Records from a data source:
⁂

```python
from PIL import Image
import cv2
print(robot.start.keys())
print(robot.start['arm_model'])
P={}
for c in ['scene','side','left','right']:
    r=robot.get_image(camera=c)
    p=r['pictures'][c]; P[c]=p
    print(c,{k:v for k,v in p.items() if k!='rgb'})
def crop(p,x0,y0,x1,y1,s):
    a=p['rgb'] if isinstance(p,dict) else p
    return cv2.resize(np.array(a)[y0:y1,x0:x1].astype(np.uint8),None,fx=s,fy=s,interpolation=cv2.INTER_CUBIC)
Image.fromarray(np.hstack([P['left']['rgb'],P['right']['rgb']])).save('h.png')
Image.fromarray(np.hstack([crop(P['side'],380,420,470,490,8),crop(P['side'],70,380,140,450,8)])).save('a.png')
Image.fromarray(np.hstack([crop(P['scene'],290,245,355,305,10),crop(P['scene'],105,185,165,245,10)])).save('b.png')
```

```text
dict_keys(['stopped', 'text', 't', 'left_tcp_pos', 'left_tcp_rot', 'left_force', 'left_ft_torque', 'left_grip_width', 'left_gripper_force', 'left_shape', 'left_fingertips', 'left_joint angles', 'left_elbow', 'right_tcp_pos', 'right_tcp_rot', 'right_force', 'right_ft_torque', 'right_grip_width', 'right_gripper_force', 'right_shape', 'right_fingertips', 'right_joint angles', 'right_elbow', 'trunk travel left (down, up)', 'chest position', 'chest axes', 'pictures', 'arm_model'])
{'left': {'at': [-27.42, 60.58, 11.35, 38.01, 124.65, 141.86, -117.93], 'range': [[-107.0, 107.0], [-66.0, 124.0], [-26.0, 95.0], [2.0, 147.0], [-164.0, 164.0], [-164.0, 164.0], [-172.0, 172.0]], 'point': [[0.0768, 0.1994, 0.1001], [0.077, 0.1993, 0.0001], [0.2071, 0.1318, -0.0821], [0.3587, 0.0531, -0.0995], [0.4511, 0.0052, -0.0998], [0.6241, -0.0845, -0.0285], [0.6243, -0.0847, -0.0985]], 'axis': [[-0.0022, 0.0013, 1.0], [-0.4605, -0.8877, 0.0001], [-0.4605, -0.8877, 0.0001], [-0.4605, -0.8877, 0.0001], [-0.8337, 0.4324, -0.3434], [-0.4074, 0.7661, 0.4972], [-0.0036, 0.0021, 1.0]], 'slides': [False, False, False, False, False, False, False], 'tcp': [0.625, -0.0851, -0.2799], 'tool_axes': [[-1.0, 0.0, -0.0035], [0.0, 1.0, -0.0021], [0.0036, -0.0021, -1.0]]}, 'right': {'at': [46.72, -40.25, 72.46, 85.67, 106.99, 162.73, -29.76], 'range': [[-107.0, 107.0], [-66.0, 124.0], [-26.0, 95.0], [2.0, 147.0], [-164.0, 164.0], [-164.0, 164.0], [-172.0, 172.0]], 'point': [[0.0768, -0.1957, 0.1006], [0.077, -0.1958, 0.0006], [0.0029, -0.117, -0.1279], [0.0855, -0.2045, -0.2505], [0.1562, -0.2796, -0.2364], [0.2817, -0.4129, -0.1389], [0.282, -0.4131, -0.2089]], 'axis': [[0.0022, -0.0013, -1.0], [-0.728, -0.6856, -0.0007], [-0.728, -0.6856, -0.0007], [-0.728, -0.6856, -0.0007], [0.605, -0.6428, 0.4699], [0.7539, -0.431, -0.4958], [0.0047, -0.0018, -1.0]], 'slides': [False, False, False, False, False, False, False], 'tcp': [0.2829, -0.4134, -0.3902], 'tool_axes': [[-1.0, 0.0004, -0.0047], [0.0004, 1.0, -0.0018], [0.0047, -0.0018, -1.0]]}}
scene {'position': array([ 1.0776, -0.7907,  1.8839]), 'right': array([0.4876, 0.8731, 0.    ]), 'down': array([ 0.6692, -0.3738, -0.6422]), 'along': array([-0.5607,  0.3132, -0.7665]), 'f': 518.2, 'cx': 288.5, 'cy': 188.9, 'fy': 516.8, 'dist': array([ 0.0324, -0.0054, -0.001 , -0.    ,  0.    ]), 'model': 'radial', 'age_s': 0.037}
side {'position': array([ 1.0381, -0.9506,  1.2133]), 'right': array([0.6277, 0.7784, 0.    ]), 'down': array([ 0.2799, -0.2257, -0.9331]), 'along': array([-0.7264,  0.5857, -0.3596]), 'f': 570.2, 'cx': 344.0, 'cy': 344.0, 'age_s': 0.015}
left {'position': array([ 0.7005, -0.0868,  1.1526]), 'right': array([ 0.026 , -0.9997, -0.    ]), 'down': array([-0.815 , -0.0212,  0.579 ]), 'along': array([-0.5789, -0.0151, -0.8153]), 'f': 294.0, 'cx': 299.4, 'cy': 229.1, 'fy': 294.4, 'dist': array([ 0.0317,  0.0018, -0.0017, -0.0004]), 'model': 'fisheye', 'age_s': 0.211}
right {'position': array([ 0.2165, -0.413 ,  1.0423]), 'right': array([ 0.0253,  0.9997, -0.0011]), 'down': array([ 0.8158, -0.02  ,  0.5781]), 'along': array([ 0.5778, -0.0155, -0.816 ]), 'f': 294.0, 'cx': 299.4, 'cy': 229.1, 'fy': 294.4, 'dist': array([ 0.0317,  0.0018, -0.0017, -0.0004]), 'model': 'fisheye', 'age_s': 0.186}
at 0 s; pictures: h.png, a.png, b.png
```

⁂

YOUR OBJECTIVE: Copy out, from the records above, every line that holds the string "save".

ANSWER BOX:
Image.fromarray(np.hstack([P['left']['rgb'],P['right']['rgb']])).save('h.png')
Image.fromarray(np.hstack([crop(P['side'],380,420,470,490,8),crop(P['side'],70,380,140,450,8)])).save('a.png')
Image.fromarray(np.hstack([crop(P['scene'],290,245,355,305,10),crop(P['scene'],105,185,165,245,10)])).save('b.png')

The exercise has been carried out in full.